I’m not going to bash this girl, and no one should. But her answers (and those of almost every person interviewed in this series) illustrate an important point: Christians have pretty uniformly adopted a subjective, experience-centric, and distinctly postmodern outlook on their faith. “Christianity is true for me because it’s what I believe, and it makes me feel good.” This sentence or some variation of it will fall from the average evangelical’s lips after about twenty-five seconds of questioning.

It goes without saying that faith built on such a foundation will crumble at the first mild breeze of skepticism. And does on a regular basis. No wonder. It relies on the shifting and subjective sands of human emotions and experience. If Christianity is true merely because I believe it is true, then an unbeliever can (and should) retort that Christianity is false because he believes it is false. The “burning in my breast” is just as valid as the lack of burning in yours. And the person who insists that “Christianity is true for me” is really saying (whether they know it or not) that Christianity isn’t true for anyone.

This needn’t be the case. As Tim Keller argues, belief in God (and eventually in the God of the New Testament) is not only warranted, but more natural and philosophically sound than atheism, which lacks satisfying explanations for the moral order of the universe, or the fact that the universe exists, in the first place.

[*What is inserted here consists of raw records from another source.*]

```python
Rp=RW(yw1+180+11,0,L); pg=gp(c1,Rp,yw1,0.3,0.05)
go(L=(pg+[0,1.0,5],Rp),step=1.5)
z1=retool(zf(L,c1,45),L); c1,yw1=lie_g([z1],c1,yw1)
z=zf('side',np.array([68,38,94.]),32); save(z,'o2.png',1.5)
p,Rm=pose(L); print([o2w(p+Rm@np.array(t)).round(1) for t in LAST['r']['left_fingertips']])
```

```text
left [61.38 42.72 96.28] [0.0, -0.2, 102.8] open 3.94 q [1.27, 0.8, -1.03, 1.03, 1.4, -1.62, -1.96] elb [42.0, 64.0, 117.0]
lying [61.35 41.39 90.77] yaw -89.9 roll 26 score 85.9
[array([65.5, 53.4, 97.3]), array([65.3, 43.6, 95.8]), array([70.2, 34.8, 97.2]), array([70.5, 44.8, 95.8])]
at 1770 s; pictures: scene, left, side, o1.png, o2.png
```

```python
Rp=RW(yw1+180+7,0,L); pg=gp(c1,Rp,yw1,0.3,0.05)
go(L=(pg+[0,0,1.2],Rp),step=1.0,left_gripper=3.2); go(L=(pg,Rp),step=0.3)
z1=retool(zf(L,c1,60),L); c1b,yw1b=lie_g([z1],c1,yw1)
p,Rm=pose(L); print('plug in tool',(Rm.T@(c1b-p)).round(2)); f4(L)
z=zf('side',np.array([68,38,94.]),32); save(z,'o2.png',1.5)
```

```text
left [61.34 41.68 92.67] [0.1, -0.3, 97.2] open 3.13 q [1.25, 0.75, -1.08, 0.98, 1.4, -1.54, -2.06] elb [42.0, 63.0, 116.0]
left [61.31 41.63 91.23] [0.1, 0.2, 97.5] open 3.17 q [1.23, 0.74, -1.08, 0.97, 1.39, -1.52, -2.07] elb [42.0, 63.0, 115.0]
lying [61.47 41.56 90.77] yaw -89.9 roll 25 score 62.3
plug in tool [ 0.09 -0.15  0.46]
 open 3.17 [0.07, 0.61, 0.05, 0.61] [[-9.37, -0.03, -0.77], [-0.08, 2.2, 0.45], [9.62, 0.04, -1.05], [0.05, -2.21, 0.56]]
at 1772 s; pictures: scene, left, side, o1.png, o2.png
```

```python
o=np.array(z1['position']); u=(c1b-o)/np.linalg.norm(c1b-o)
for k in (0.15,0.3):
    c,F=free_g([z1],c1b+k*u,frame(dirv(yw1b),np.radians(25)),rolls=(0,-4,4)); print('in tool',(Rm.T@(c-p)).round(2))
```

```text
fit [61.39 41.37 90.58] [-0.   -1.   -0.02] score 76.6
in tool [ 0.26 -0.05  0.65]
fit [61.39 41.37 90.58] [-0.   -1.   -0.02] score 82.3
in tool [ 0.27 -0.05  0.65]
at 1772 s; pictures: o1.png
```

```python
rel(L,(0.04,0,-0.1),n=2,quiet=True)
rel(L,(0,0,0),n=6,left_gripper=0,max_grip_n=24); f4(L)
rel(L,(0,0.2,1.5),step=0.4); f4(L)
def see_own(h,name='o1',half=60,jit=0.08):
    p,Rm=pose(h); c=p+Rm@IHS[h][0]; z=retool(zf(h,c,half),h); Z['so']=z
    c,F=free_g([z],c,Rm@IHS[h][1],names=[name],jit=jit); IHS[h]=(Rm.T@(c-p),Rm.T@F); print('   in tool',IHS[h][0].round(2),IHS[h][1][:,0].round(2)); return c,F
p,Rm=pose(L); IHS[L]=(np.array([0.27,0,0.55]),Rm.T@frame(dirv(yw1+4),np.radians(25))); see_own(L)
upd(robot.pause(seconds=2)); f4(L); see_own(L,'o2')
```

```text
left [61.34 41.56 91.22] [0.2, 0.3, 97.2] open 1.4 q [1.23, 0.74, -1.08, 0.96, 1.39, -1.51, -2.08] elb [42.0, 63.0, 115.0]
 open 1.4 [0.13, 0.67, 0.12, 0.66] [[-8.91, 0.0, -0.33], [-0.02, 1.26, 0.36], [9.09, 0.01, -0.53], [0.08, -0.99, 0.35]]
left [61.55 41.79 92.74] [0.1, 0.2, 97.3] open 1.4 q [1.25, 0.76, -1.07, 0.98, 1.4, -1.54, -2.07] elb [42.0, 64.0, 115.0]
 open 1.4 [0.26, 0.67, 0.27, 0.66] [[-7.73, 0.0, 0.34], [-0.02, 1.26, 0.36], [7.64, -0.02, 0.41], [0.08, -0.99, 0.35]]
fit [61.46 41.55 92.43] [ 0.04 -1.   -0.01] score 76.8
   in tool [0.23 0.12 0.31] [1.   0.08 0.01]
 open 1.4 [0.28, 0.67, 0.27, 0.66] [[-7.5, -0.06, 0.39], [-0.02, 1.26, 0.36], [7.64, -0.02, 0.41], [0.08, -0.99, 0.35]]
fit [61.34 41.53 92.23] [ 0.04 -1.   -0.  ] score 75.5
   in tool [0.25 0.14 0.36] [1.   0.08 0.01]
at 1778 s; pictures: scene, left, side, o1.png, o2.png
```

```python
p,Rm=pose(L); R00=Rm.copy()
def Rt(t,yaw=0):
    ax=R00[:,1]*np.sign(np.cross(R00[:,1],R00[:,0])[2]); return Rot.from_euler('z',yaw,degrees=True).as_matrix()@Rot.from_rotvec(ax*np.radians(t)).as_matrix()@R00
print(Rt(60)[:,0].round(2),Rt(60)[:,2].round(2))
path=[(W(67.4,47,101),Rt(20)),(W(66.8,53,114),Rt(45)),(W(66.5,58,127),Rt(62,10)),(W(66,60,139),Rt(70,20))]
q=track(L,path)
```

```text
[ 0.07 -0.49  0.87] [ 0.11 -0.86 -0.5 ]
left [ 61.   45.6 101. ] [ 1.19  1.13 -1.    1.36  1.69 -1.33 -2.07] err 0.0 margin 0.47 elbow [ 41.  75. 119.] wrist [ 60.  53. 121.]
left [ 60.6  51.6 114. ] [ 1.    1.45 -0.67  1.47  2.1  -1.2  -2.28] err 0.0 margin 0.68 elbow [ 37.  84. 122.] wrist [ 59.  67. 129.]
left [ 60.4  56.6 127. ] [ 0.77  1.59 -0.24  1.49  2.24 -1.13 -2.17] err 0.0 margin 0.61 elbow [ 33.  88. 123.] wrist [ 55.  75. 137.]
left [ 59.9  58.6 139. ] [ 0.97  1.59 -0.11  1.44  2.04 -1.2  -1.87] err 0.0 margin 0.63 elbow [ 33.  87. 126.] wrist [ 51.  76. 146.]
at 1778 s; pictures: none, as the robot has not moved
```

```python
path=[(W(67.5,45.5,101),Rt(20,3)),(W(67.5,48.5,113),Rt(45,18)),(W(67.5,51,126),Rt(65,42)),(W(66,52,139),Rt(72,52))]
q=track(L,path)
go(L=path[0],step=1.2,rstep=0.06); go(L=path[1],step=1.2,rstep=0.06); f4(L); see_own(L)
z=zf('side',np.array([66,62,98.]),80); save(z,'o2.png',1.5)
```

He also shows that skepticism, while portraying itself as neutral and purely logical, is frequently the result of social conditioning, and requires its own heaping helping of faith in the rational faculties of its adherents (something Alvin Plantinga argues naturalistic evolution precludes). More than that, the skeptic frequently pretends to “see through” all religious beliefs, or will make arguments that presuppose a kind of parity among divine contenders. But religious claims are not all equally credible. The Abrahamic God doesn’t stand or fall alongside Zeus or Thor. And atheists and secularists have no right to assume the mantle of objectivity, as if their beliefs are not influenced by culture and time like the Christian’s beliefs are.

This young woman isn’t really at fault for the sorry state of her Christian apologetic. The evangelical church, including her parents and every teacher she’s ever sat under, has failed to arm her for the most basic confrontations with skeptics. There’s no excuse for this. We can do better. We must.